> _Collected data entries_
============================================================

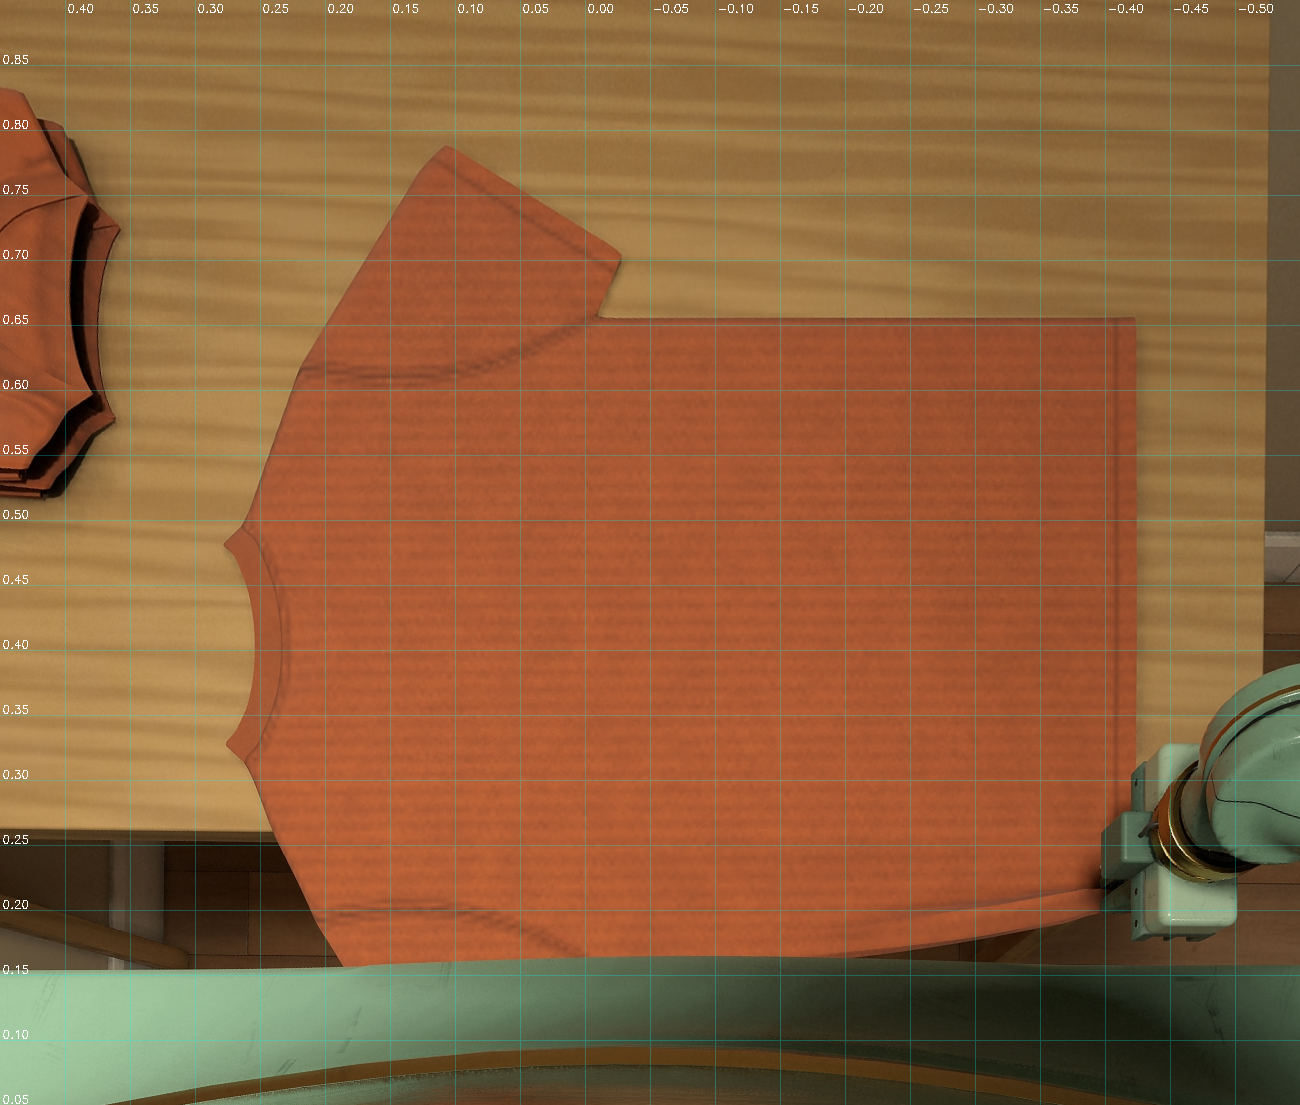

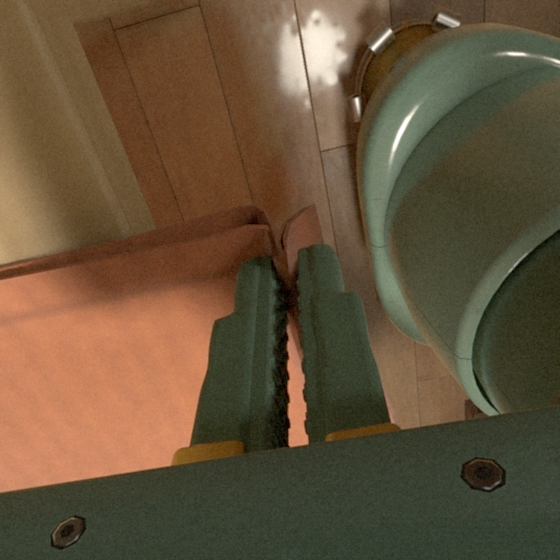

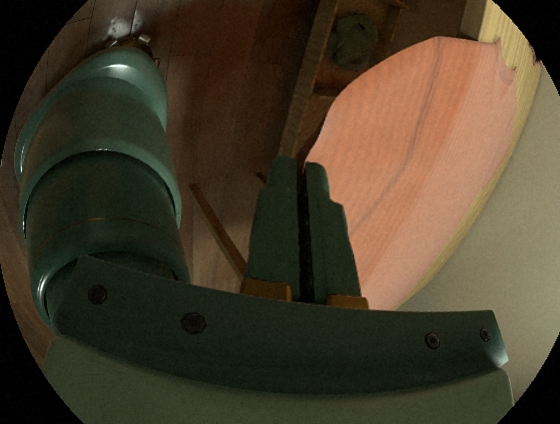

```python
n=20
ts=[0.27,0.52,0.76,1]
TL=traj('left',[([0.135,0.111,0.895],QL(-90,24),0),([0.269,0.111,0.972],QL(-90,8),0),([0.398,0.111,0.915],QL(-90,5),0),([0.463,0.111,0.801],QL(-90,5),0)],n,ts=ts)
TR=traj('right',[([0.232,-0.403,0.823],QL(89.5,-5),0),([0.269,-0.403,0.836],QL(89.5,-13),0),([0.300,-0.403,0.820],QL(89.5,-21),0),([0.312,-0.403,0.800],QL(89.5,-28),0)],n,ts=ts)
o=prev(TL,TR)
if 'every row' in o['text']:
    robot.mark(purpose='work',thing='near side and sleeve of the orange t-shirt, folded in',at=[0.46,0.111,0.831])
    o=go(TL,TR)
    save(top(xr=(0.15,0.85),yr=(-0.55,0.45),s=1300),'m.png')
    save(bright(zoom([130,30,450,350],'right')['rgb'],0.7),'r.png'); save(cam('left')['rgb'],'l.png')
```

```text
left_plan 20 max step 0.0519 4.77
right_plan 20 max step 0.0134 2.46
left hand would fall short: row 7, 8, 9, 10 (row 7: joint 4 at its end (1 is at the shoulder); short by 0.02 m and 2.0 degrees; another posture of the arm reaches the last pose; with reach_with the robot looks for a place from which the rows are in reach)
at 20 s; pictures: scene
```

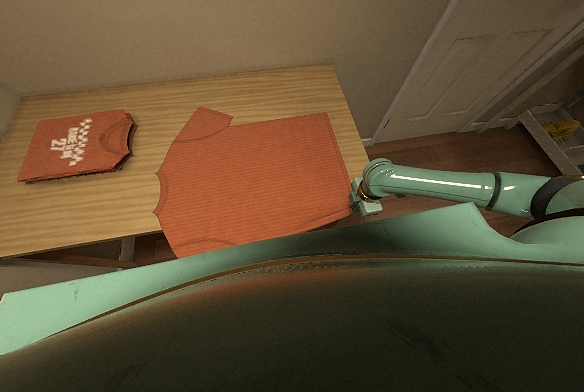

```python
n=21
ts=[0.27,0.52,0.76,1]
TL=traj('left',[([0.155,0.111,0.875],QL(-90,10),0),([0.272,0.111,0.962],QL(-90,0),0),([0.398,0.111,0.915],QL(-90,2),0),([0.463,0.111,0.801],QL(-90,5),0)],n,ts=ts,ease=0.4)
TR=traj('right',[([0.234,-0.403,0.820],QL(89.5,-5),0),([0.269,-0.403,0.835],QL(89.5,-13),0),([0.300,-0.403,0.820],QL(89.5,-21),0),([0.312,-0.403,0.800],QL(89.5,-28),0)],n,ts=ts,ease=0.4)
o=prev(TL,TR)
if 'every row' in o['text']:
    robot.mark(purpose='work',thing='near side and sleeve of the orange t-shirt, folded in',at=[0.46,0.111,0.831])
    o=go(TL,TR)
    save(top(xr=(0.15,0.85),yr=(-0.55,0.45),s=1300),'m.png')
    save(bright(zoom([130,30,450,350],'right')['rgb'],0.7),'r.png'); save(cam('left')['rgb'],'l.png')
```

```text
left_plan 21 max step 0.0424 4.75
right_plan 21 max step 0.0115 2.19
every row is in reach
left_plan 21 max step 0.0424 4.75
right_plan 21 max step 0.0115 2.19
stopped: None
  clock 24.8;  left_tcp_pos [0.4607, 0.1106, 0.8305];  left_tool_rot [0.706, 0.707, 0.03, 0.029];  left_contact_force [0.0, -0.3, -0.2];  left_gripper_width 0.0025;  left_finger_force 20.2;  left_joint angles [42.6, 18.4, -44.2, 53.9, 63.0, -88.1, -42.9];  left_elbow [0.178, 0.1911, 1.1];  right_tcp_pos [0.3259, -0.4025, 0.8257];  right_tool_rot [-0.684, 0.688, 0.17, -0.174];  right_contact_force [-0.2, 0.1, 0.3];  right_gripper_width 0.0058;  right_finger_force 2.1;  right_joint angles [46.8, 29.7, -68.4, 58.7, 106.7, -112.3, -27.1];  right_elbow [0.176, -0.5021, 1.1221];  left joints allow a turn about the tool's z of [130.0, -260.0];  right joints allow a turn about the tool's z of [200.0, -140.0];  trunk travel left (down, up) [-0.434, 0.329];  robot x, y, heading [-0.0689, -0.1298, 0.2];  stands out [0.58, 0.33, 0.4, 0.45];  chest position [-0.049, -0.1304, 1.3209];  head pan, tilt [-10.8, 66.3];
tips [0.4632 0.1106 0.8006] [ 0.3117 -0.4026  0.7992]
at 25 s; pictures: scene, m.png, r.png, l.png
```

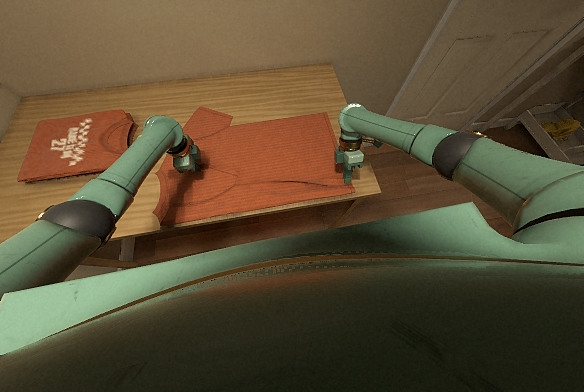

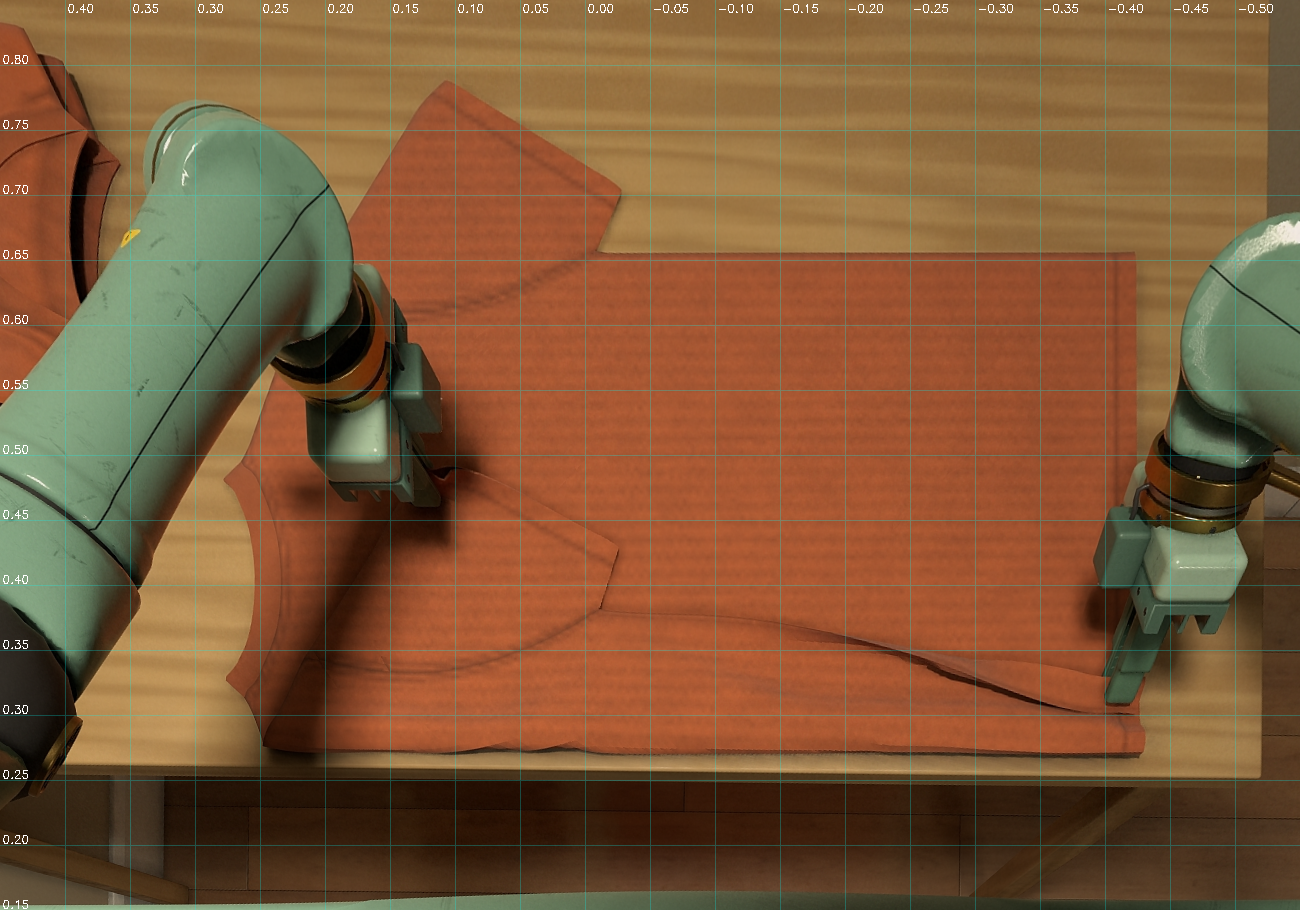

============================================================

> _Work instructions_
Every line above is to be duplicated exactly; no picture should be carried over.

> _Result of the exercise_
```python
n=20
ts=[0.27,0.52,0.76,1]
TL=traj('left',[([0.135,0.111,0.895],QL(-90,24),0),([0.269,0.111,0.972],QL(-90,8),0),([0.398,0.111,0.915],QL(-90,5),0),([0.463,0.111,0.801],QL(-90,5),0)],n,ts=ts)
TR=traj('right',[([0.232,-0.403,0.823],QL(89.5,-5),0),([0.269,-0.403,0.836],QL(89.5,-13),0),([0.300,-0.403,0.820],QL(89.5,-21),0),([0.312,-0.403,0.800],QL(89.5,-28),0)],n,ts=ts)
o=prev(TL,TR)
if 'every row' in o['text']:
    robot.mark(purpose='work',thing='near side and sleeve of the orange t-shirt, folded in',at=[0.46,0.111,0.831])
    o=go(TL,TR)
    save(top(xr=(0.15,0.85),yr=(-0.55,0.45),s=1300),'m.png')
    save(bright(zoom([130,30,450,350],'right')['rgb'],0.7),'r.png'); save(cam('left')['rgb'],'l.png')
```

```text
left_plan 20 max step 0.0519 4.77
right_plan 20 max step 0.0134 2.46
left hand would fall short: row 7, 8, 9, 10 (row 7: joint 4 at its end (1 is at the shoulder); short by 0.02 m and 2.0 degrees; another posture of the arm reaches the last pose; with reach_with the robot looks for a place from which the rows are in reach)
at 20 s; pictures: scene
```


```python
n=21
ts=[0.27,0.52,0.76,1]
TL=traj('left',[([0.155,0.111,0.875],QL(-90,10),0),([0.272,0.111,0.962],QL(-90,0),0),([0.398,0.111,0.915],QL(-90,2),0),([0.463,0.111,0.801],QL(-90,5),0)],n,ts=ts,ease=0.4)
TR=traj('right',[([0.234,-0.403,0.820],QL(89.5,-5),0),([0.269,-0.403,0.835],QL(89.5,-13),0),([0.300,-0.403,0.820],QL(89.5,-21),0),([0.312,-0.403,0.800],QL(89.5,-28),0)],n,ts=ts,ease=0.4)
o=prev(TL,TR)
if 'every row' in o['text']:
    robot.mark(purpose='work',thing='near side and sleeve of the orange t-shirt, folded in',at=[0.46,0.111,0.831])
    o=go(TL,TR)
    save(top(xr=(0.15,0.85),yr=(-0.55,0.45),s=1300),'m.png')
    save(bright(zoom([130,30,450,350],'right')['rgb'],0.7),'r.png'); save(cam('left')['rgb'],'l.png')
```

```text
left_plan 21 max step 0.0424 4.75
right_plan 21 max step 0.0115 2.19
every row is in reach
left_plan 21 max step 0.0424 4.75
right_plan 21 max step 0.0115 2.19
stopped: None
  clock 24.8;  left_tcp_pos [0.4607, 0.1106, 0.8305];  left_tool_rot [0.706, 0.707, 0.03, 0.029];  left_contact_force [0.0, -0.3, -0.2];  left_gripper_width 0.0025;  left_finger_force 20.2;  left_joint angles [42.6, 18.4, -44.2, 53.9, 63.0, -88.1, -42.9];  left_elbow [0.178, 0.1911, 1.1];  right_tcp_pos [0.3259, -0.4025, 0.8257];  right_tool_rot [-0.684, 0.688, 0.17, -0.174];  right_contact_force [-0.2, 0.1, 0.3];  right_gripper_width 0.0058;  right_finger_force 2.1;  right_joint angles [46.8, 29.7, -68.4, 58.7, 106.7, -112.3, -27.1];  right_elbow [0.176, -0.5021, 1.1221];  left joints allow a turn about the tool's z of [130.0, -260.0];  right joints allow a turn about the tool's z of [200.0, -140.0];  trunk travel left (down, up) [-0.434, 0.329];  robot x, y, heading [-0.0689, -0.1298, 0.2];  stands out [0.58, 0.33, 0.4, 0.45];  chest position [-0.049, -0.1304, 1.3209];  head pan, tilt [-10.8, 66.3];
tips [0.4632 0.1106 0.8006] [ 0.3117 -0.4026  0.7992]
at 25 s; pictures: scene, m.png, r.png, l.png
```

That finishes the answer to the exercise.